Rambler's Top100
Петербургский театральный журнал

№ 50

2007

Петербургский театральный журнал

 

Горячечные сердца

Со времен, когда спектакль поставили и сняли, прошло тридцать лет. Память избирательна, а уж для меня склеротическая формула «помню как сейчас» совсем ненадежна: я служил тогда под знаменами Вадима Голикова завлитом и, стало быть, переживал эту драму изнутри. Объективности не способствует.

Голиков когда-то, бурча под нос, признался мне, какой видел сон: огромный пень, а на нем Сергей Дрейден бесконечно наматывает на бесконечно длинную свою ногу алую шелковую портянку. У спящего режиссера не было сомнений в том, что именно этот пень когда-то был древом, под которое Курослепов приглашал Градобоева выпить, и что Дрейден не кто иной, как плейбой Наркис, а экзотические портянки ему, разумеется, подарила любившая его Матрена. Так почти не бывает, чтобы первоначальный образ-толчок вошел в спектакль, но в «Горячее сердце» он был перенесен буквально: выпить приглашали серьезно, не замечая, что древо давно спилено, Дрейден в каком-то шаманском стиле мотал свою бесконечную портянку, а молодая Матрена — Марина Мальцева его на самом деле любила. И Курослепов - Николай Дмитриевич Харитонов, который и пьяный про это забыть не мог, молча загонял Матрену в глубину сцены, и возвращались оттуда она — пошатываясь, а он — застегивая ширинку. Изнасиловал - иначе ни мстить, ни любить не умел.

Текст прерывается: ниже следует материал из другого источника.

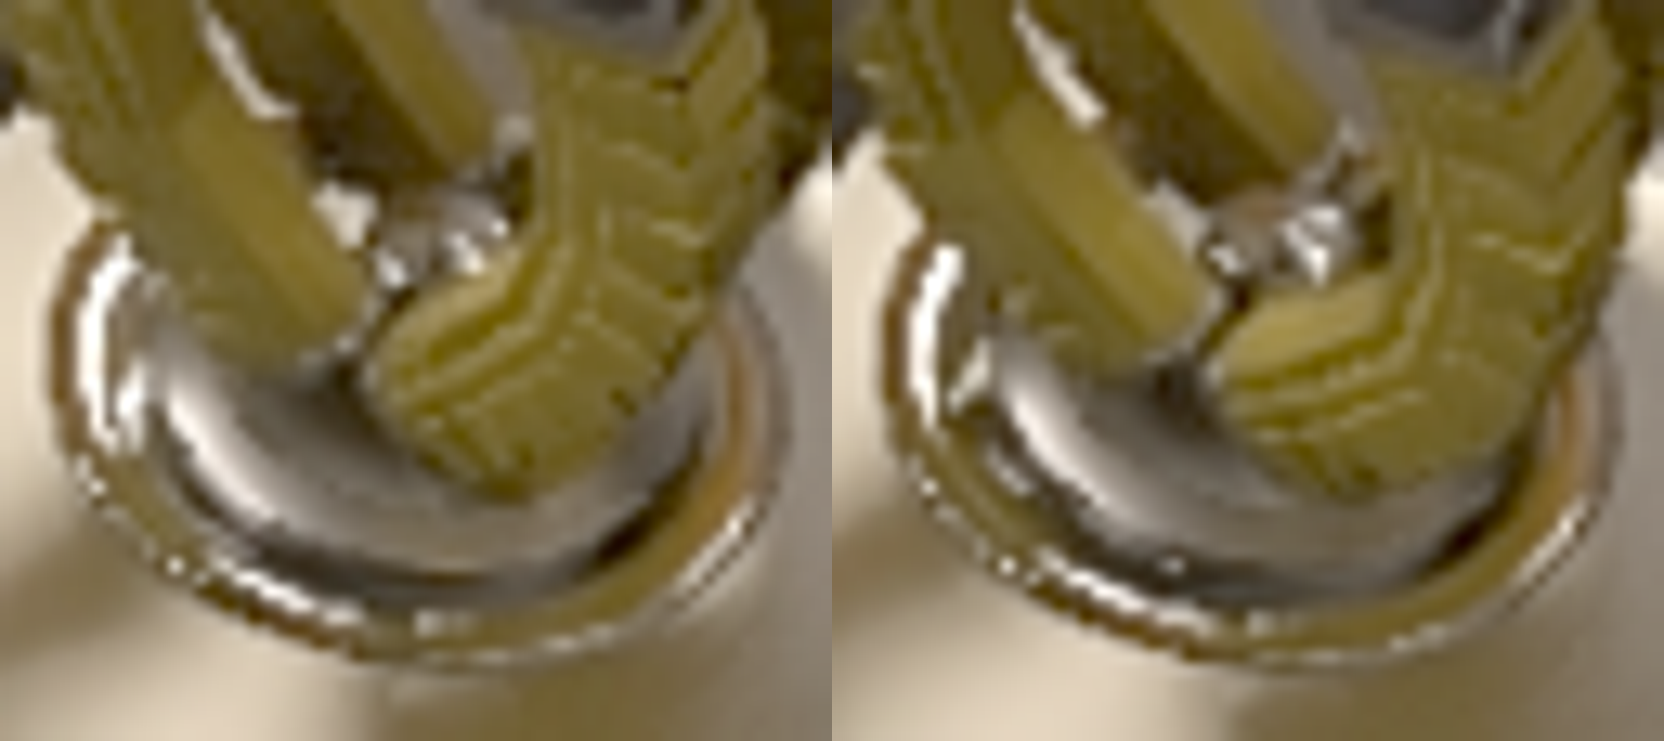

И ухарь Вася — Валерий Никитенко свою Парашу тоже любил, но очень уж как-то по-актерски, еще до того, как пошел в шуты к Хлынову. Зато Гаврило любил ее исключительно духовно: тощий и с безумными глазами Георгий Васильев то прижимал к груди некую книжицу, в   которой, наверное, было записано что-то возвышенное, то, как суриковская боярыня свое двуперстие, клятвенно вздымал это евангелие-цитатник, и голос его заходился высоким треском. Последним в компании возникал Хлынов. Вячеслав Захаров, который уже тогда знал, что он по внешним данным комик, а по внутренним трагик, это коротко и сыграл: молодой Хлынов испытывал жизнь на подлинность. Он то яростно куролесил, то вдруг застывал в каких-то каталептических позах; поводы были разные, причина одна — обреченность, о которой он не то чтобы знал (думать тот Хлынов, кажется, совсем не умел), но сердцем именно чувствовал, и рвала его злая горечь.

Ясно, что Параша там не могла быть исключением. Скорей, горячее сердце Ольги Волковой было в спектакле самым показательным. Параша с самого начала чуяла, что ей нужна одна свобода, да ведь не подарят, не помилуют, только брать и только с бою. И она была готова драться еще до того, как пришла нужда. Состоявшая в те поры преимущественно из глаз и темперамента, она все эти четыре часа действовала как оглашенная — иначе бы, впрочем, не победила. Но режиссеру и артистке, оказывается, важней было совсем другое: победила — какой ценой и зачем?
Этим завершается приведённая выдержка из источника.